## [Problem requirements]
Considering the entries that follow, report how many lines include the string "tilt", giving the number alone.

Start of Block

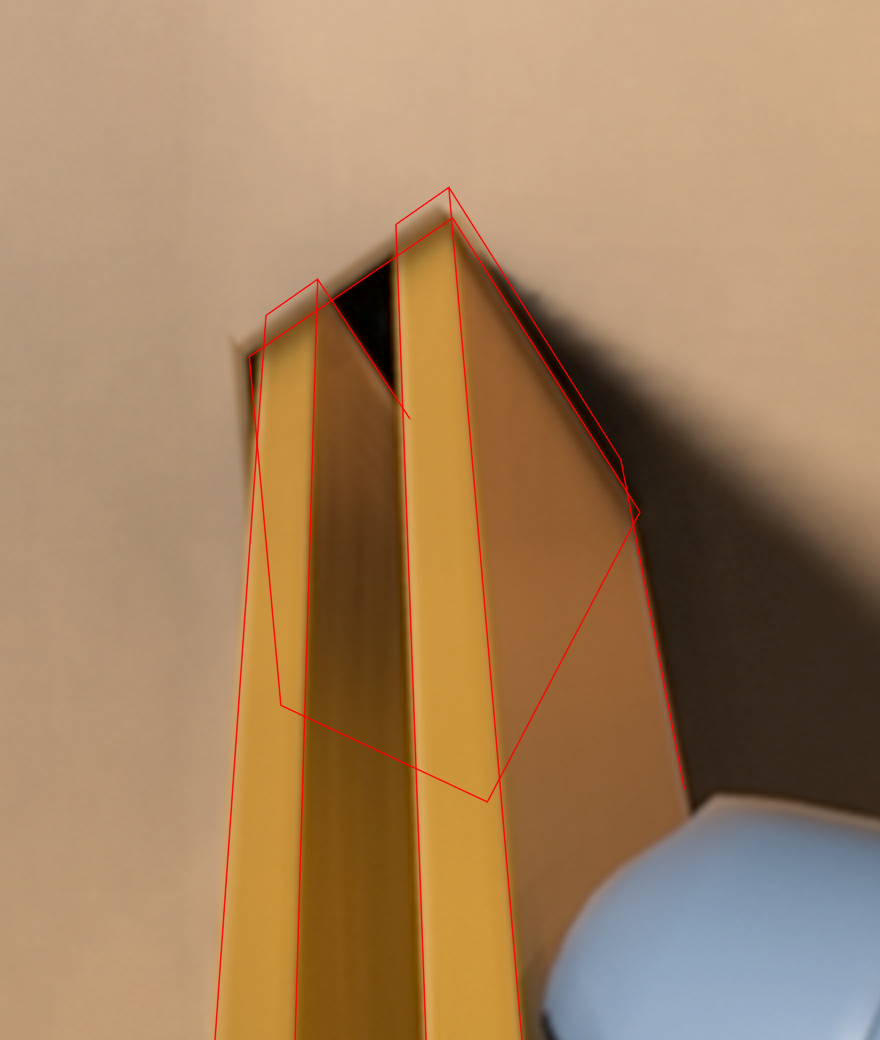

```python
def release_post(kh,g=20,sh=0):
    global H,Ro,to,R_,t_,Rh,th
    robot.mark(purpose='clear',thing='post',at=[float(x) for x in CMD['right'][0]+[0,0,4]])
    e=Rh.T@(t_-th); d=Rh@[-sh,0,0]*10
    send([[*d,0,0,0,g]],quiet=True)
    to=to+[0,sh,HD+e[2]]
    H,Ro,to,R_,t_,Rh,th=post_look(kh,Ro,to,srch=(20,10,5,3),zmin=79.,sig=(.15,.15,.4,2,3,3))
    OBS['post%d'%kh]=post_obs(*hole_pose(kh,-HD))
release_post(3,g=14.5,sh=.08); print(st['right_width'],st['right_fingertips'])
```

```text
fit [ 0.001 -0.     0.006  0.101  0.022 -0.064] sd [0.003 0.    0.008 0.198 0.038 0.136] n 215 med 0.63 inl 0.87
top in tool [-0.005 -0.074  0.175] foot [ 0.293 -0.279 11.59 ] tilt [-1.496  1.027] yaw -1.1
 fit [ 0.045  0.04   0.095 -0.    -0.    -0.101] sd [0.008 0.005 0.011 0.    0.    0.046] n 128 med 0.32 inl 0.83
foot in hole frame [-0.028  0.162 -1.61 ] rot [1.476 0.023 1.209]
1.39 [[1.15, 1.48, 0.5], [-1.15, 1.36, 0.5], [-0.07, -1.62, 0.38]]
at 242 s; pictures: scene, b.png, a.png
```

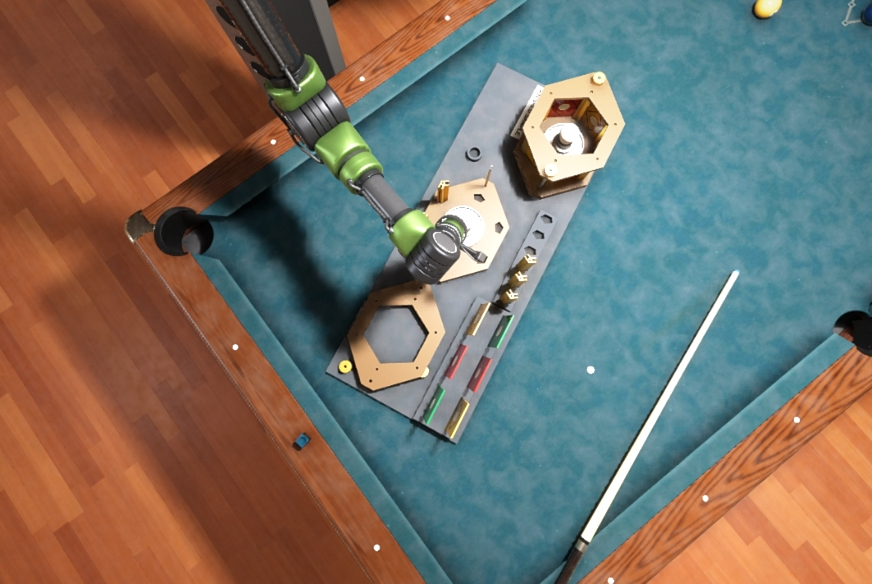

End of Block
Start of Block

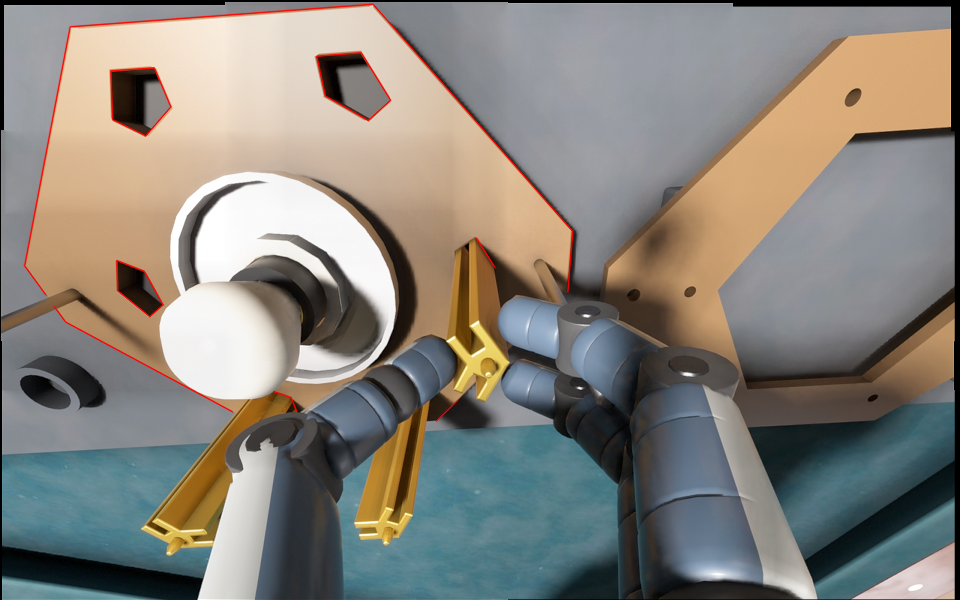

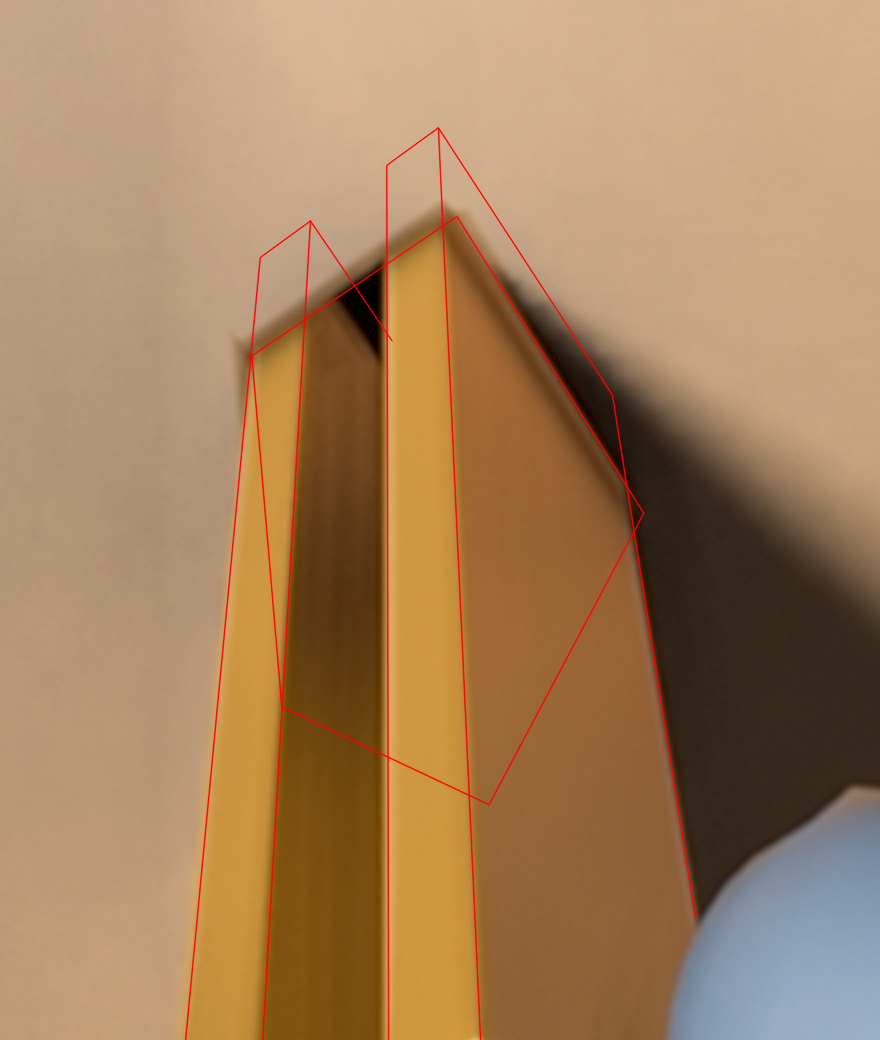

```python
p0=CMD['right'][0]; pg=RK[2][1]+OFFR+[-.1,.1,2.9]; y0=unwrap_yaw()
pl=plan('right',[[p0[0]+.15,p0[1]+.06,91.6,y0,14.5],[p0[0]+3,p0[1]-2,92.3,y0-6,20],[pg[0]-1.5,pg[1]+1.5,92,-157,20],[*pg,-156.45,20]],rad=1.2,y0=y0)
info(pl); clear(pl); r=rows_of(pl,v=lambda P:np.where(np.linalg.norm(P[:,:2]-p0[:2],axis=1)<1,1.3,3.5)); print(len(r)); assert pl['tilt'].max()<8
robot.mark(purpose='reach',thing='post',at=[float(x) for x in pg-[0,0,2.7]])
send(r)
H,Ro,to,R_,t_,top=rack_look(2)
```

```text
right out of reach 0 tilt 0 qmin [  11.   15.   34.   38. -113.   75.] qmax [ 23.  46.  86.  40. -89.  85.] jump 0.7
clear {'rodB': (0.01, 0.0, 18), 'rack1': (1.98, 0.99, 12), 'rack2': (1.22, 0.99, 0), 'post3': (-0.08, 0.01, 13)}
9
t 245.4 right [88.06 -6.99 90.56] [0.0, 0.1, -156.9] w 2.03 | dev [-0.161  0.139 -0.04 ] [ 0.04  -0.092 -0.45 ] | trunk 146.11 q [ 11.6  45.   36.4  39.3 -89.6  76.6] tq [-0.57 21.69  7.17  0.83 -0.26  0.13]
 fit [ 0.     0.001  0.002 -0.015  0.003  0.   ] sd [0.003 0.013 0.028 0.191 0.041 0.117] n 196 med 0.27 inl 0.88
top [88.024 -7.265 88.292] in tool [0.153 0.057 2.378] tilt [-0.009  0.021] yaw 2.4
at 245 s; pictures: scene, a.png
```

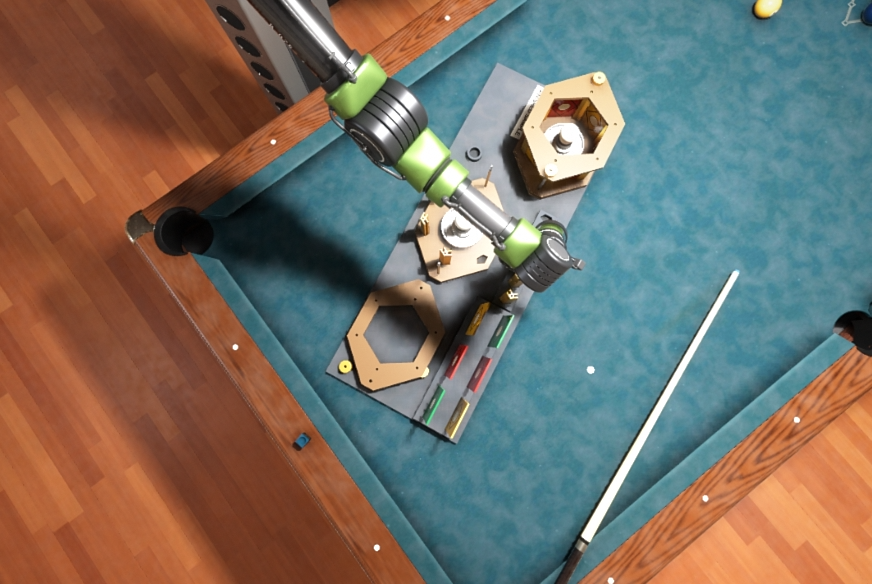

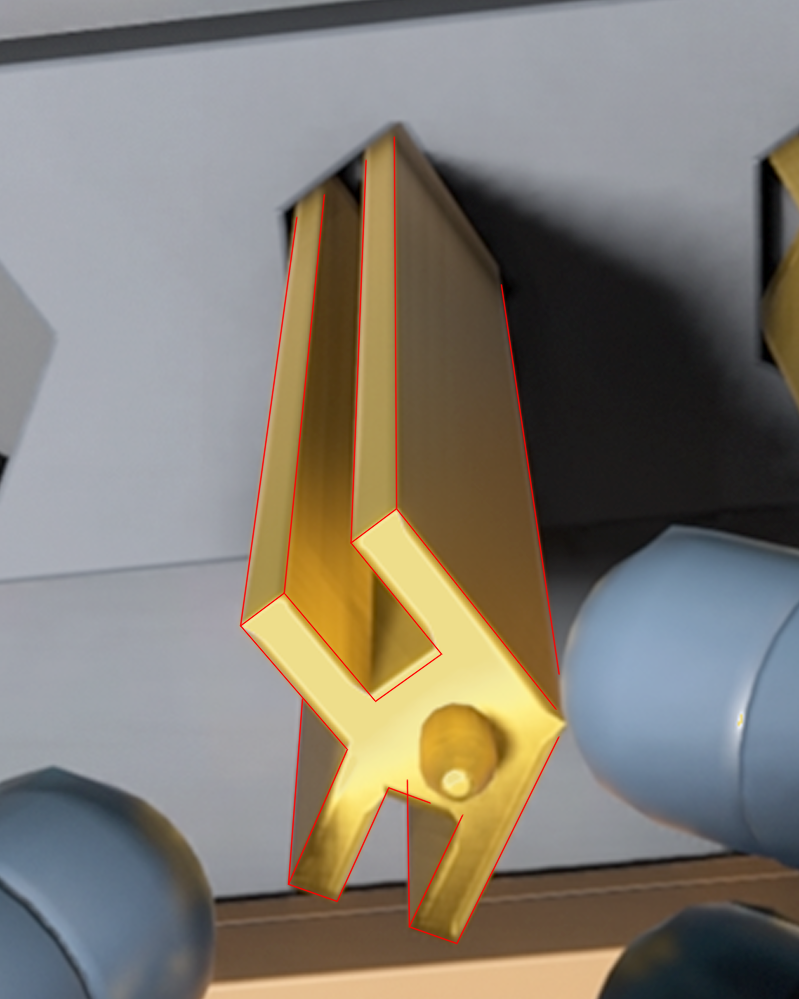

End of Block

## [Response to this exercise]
4